# A Type System for SimPL

Recall the syntax of SimPL:

e ::= x | i | b | e1 bop e2
| if e1 then e2 else e3
| let x = e1 in e2

bop ::= + | * | <=


Let's define a type system ctx |- e : t for SimPL. The only types in SimPL are integers and booleans:

t ::= int | bool


To define |-, we'll invent a set of typing rules that specify what the type of an expression is based on the types of its subexpressions. In other words, |- is an inductively-defined relation, as you learned about in CS 2800. So, it has some base cases, and some inductive cases.

## Base Cases

An integer constant has type int in any context whatsoever, a Boolean constant likewise always has type bool, and a variable has whatever type the context says it should have. Here are the typing rules that express those ideas:

ctx |- i : int
ctx |- b : bool
{x : t, ...} |- x : t


## Inductive Cases

Let. As we already know from OCaml, we type check the body of a let expression using a scope that is extended with a new binding.

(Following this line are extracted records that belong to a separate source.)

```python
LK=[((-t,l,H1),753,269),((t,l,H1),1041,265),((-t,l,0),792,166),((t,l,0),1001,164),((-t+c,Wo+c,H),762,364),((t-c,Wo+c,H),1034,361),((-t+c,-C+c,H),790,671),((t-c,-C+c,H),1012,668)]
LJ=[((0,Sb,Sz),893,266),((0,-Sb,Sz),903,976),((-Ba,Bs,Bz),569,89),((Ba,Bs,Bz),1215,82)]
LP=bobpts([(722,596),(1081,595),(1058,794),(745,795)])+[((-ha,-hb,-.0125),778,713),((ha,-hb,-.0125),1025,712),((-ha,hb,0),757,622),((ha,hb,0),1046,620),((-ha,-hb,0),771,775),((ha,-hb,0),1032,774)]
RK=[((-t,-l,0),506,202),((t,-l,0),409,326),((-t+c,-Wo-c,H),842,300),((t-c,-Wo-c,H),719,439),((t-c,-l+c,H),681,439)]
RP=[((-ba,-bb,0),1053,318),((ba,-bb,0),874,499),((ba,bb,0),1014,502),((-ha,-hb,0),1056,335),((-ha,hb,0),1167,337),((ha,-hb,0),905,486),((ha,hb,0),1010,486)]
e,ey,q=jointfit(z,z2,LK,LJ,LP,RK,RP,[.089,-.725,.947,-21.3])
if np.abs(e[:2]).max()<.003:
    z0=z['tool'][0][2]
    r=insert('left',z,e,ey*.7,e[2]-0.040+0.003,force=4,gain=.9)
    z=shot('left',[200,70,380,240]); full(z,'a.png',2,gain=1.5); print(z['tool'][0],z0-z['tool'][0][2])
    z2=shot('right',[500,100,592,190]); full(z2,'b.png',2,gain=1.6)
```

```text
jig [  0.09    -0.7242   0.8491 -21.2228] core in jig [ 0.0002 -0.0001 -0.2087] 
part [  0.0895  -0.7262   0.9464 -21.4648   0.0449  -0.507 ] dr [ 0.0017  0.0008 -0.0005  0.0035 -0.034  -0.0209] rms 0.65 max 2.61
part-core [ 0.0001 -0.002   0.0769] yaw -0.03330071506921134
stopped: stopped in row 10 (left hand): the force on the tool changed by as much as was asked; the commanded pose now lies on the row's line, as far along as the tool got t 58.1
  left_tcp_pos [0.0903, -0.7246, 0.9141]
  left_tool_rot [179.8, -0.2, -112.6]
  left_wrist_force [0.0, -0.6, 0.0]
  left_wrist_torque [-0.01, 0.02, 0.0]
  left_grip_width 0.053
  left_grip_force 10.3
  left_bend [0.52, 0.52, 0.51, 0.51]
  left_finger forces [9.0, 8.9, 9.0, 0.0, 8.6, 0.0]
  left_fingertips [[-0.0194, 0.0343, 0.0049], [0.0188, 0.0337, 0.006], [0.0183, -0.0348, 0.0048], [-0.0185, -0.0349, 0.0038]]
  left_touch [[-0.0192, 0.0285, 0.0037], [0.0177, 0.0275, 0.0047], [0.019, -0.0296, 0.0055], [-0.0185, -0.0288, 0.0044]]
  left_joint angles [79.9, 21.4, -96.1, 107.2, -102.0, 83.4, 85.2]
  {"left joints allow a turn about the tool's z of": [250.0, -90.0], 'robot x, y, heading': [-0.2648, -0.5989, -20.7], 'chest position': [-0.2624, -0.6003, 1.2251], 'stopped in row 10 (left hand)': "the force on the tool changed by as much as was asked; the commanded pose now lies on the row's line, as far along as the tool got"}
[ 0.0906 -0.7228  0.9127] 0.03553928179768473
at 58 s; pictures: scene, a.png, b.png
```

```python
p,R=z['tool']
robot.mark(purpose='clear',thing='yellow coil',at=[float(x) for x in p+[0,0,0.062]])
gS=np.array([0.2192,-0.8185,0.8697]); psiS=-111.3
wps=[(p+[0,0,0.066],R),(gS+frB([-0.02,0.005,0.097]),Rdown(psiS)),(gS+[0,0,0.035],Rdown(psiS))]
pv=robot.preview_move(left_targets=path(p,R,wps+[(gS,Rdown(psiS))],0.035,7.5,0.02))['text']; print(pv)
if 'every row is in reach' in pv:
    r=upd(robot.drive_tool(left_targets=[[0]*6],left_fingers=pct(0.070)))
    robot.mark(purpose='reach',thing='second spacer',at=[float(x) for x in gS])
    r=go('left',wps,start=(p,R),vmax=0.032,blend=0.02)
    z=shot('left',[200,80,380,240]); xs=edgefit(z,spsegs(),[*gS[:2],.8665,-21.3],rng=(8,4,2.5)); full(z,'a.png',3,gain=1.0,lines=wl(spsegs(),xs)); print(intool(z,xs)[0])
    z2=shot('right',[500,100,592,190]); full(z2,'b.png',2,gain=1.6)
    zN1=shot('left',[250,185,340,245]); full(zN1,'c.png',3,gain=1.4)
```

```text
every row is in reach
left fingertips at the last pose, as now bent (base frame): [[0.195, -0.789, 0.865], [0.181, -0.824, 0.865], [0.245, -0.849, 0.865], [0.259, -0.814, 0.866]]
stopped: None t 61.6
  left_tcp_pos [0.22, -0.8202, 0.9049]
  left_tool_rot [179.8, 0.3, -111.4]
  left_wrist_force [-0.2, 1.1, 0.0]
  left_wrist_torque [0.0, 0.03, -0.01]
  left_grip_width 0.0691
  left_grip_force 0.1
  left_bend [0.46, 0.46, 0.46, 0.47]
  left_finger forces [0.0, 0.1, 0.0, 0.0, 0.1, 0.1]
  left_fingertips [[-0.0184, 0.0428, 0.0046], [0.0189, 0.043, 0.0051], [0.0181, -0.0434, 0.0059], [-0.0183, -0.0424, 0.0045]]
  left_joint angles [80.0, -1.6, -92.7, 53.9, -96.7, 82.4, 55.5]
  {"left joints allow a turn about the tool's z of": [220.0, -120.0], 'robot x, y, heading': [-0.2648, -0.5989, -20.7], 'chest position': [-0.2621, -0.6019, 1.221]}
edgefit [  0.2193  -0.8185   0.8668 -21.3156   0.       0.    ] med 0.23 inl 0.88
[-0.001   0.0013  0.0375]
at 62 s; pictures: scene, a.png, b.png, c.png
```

ctx |- let x = e1 in e2 : t2
if ctx |- e1 : t1
and ctx[x -> t1] |- e2 : t2


The rule says that let x = e1 in e2 has type t2 in context ctx, but only if certain conditions hold. The first condition is that e1 has type t1 in ctx. The second is that e2 has type t2 in a new context, which is ctx extended to bind x to t1.

Binary operators. We'll need a couple different rules for binary operators.

ctx |- e1 bop e2 : int
if bop is + or *
and ctx |- e1 : int
and ctx |- e2 : int

ctx |- e1 <= e2 : bool
if ctx |- e1 : int
and ctx |- e2 : int


If. Just like OCaml, an if expression must have a Boolean guard, and its two branches must have the same type.

ctx |- if e1 then e2 else e3 : t
if ctx |- e1 : bool
and ctx |- e2 : t
and ctx |- e3 : t